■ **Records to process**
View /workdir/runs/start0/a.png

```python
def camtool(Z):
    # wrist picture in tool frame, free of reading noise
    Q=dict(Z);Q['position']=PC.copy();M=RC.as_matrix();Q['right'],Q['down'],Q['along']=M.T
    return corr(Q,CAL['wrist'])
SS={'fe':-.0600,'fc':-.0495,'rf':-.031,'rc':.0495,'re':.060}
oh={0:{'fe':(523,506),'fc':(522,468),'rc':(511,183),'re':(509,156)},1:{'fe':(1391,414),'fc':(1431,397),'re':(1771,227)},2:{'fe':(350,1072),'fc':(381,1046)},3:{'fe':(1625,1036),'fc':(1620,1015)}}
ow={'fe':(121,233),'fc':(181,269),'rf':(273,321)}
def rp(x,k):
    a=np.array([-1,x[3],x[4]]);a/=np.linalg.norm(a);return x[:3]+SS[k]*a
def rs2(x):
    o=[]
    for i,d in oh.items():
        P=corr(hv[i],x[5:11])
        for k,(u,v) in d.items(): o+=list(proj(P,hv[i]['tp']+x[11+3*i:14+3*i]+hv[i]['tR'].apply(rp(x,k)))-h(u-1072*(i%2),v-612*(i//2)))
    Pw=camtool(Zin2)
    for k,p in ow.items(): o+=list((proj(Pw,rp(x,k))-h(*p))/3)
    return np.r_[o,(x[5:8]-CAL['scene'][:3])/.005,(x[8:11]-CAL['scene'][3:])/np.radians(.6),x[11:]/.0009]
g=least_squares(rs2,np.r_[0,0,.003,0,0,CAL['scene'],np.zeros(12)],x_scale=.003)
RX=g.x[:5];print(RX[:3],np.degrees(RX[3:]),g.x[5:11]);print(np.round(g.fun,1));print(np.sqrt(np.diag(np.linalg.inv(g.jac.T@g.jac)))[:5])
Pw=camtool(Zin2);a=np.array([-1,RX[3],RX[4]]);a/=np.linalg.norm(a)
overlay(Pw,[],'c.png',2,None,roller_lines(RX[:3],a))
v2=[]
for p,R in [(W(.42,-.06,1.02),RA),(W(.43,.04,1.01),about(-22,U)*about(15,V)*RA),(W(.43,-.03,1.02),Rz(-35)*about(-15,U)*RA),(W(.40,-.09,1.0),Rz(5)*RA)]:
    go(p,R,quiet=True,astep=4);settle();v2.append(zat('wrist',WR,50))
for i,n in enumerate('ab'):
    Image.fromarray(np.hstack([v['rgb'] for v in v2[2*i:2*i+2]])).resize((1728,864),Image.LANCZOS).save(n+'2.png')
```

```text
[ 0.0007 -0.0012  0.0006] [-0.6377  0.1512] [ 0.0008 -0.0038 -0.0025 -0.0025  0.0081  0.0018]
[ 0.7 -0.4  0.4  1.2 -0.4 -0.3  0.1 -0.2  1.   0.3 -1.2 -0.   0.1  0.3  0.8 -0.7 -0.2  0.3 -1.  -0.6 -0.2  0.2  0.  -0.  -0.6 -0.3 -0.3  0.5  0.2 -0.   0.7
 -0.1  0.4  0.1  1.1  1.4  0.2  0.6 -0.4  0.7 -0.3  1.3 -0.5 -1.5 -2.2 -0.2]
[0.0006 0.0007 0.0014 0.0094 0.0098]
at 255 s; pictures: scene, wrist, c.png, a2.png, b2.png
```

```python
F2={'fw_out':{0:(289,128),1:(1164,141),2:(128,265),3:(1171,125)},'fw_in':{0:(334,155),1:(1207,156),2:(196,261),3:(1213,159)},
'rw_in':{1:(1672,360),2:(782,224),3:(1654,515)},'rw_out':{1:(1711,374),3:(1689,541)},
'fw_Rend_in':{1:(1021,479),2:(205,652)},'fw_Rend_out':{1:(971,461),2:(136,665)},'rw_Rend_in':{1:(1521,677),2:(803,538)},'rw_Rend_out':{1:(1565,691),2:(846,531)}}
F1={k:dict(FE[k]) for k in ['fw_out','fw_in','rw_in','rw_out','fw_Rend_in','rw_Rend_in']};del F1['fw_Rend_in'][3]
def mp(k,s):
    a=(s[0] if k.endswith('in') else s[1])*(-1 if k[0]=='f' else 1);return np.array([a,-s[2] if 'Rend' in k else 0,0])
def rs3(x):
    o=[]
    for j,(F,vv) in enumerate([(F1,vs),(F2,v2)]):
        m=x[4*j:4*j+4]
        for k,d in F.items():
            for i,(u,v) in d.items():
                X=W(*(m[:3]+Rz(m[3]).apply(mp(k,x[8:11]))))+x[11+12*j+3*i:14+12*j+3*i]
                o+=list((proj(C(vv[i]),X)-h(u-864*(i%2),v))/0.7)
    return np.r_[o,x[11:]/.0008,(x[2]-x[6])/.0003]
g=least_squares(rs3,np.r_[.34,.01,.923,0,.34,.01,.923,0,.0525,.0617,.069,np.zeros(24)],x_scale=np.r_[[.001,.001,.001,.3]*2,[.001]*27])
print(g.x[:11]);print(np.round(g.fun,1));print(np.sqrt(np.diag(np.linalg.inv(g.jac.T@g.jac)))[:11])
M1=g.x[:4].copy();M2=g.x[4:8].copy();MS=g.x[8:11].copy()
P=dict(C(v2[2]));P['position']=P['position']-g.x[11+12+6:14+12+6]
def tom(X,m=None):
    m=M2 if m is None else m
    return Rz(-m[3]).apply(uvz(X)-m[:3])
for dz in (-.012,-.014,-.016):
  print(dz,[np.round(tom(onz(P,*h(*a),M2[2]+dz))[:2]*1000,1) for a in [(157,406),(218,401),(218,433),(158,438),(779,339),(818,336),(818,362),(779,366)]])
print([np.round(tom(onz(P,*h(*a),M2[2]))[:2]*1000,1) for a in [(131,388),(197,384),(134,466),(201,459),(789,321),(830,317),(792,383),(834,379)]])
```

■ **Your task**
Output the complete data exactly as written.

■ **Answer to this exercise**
View /workdir/runs/start0/a.png

```python
def camtool(Z):
    # wrist picture in tool frame, free of reading noise
    Q=dict(Z);Q['position']=PC.copy();M=RC.as_matrix();Q['right'],Q['down'],Q['along']=M.T
    return corr(Q,CAL['wrist'])
SS={'fe':-.0600,'fc':-.0495,'rf':-.031,'rc':.0495,'re':.060}
oh={0:{'fe':(523,506),'fc':(522,468),'rc':(511,183),'re':(509,156)},1:{'fe':(1391,414),'fc':(1431,397),'re':(1771,227)},2:{'fe':(350,1072),'fc':(381,1046)},3:{'fe':(1625,1036),'fc':(1620,1015)}}
ow={'fe':(121,233),'fc':(181,269),'rf':(273,321)}
def rp(x,k):
    a=np.array([-1,x[3],x[4]]);a/=np.linalg.norm(a);return x[:3]+SS[k]*a
def rs2(x):
    o=[]
    for i,d in oh.items():
        P=corr(hv[i],x[5:11])
        for k,(u,v) in d.items(): o+=list(proj(P,hv[i]['tp']+x[11+3*i:14+3*i]+hv[i]['tR'].apply(rp(x,k)))-h(u-1072*(i%2),v-612*(i//2)))
    Pw=camtool(Zin2)
    for k,p in ow.items(): o+=list((proj(Pw,rp(x,k))-h(*p))/3)
    return np.r_[o,(x[5:8]-CAL['scene'][:3])/.005,(x[8:11]-CAL['scene'][3:])/np.radians(.6),x[11:]/.0009]
g=least_squares(rs2,np.r_[0,0,.003,0,0,CAL['scene'],np.zeros(12)],x_scale=.003)
RX=g.x[:5];print(RX[:3],np.degrees(RX[3:]),g.x[5:11]);print(np.round(g.fun,1));print(np.sqrt(np.diag(np.linalg.inv(g.jac.T@g.jac)))[:5])
Pw=camtool(Zin2);a=np.array([-1,RX[3],RX[4]]);a/=np.linalg.norm(a)
overlay(Pw,[],'c.png',2,None,roller_lines(RX[:3],a))
v2=[]
for p,R in [(W(.42,-.06,1.02),RA),(W(.43,.04,1.01),about(-22,U)*about(15,V)*RA),(W(.43,-.03,1.02),Rz(-35)*about(-15,U)*RA),(W(.40,-.09,1.0),Rz(5)*RA)]:
    go(p,R,quiet=True,astep=4);settle();v2.append(zat('wrist',WR,50))
for i,n in enumerate('ab'):
    Image.fromarray(np.hstack([v['rgb'] for v in v2[2*i:2*i+2]])).resize((1728,864),Image.LANCZOS).save(n+'2.png')
```

```text
[ 0.0007 -0.0012  0.0006] [-0.6377  0.1512] [ 0.0008 -0.0038 -0.0025 -0.0025  0.0081  0.0018]
[ 0.7 -0.4  0.4  1.2 -0.4 -0.3  0.1 -0.2  1.   0.3 -1.2 -0.   0.1  0.3  0.8 -0.7 -0.2  0.3 -1.  -0.6 -0.2  0.2  0.  -0.  -0.6 -0.3 -0.3  0.5  0.2 -0.   0.7
 -0.1  0.4  0.1  1.1  1.4  0.2  0.6 -0.4  0.7 -0.3  1.3 -0.5 -1.5 -2.2 -0.2]
[0.0006 0.0007 0.0014 0.0094 0.0098]
at 255 s; pictures: scene, wrist, c.png, a2.png, b2.png
```

```python
F2={'fw_out':{0:(289,128),1:(1164,141),2:(128,265),3:(1171,125)},'fw_in':{0:(334,155),1:(1207,156),2:(196,261),3:(1213,159)},
'rw_in':{1:(1672,360),2:(782,224),3:(1654,515)},'rw_out':{1:(1711,374),3:(1689,541)},
'fw_Rend_in':{1:(1021,479),2:(205,652)},'fw_Rend_out':{1:(971,461),2:(136,665)},'rw_Rend_in':{1:(1521,677),2:(803,538)},'rw_Rend_out':{1:(1565,691),2:(846,531)}}
F1={k:dict(FE[k]) for k in ['fw_out','fw_in','rw_in','rw_out','fw_Rend_in','rw_Rend_in']};del F1['fw_Rend_in'][3]
def mp(k,s):
    a=(s[0] if k.endswith('in') else s[1])*(-1 if k[0]=='f' else 1);return np.array([a,-s[2] if 'Rend' in k else 0,0])
def rs3(x):
    o=[]
    for j,(F,vv) in enumerate([(F1,vs),(F2,v2)]):
        m=x[4*j:4*j+4]
        for k,d in F.items():
            for i,(u,v) in d.items():
                X=W(*(m[:3]+Rz(m[3]).apply(mp(k,x[8:11]))))+x[11+12*j+3*i:14+12*j+3*i]
                o+=list((proj(C(vv[i]),X)-h(u-864*(i%2),v))/0.7)
    return np.r_[o,x[11:]/.0008,(x[2]-x[6])/.0003]
g=least_squares(rs3,np.r_[.34,.01,.923,0,.34,.01,.923,0,.0525,.0617,.069,np.zeros(24)],x_scale=np.r_[[.001,.001,.001,.3]*2,[.001]*27])
print(g.x[:11]);print(np.round(g.fun,1));print(np.sqrt(np.diag(np.linalg.inv(g.jac.T@g.jac)))[:11])
M1=g.x[:4].copy();M2=g.x[4:8].copy();MS=g.x[8:11].copy()
P=dict(C(v2[2]));P['position']=P['position']-g.x[11+12+6:14+12+6]
def tom(X,m=None):
    m=M2 if m is None else m
    return Rz(-m[3]).apply(uvz(X)-m[:3])
for dz in (-.012,-.014,-.016):
  print(dz,[np.round(tom(onz(P,*h(*a),M2[2]+dz))[:2]*1000,1) for a in [(157,406),(218,401),(218,433),(158,438),(779,339),(818,336),(818,362),(779,366)]])
print([np.round(tom(onz(P,*h(*a),M2[2]))[:2]*1000,1) for a in [(131,388),(197,384),(134,466),(201,459),(789,321),(830,317),(792,383),(834,379)]])
```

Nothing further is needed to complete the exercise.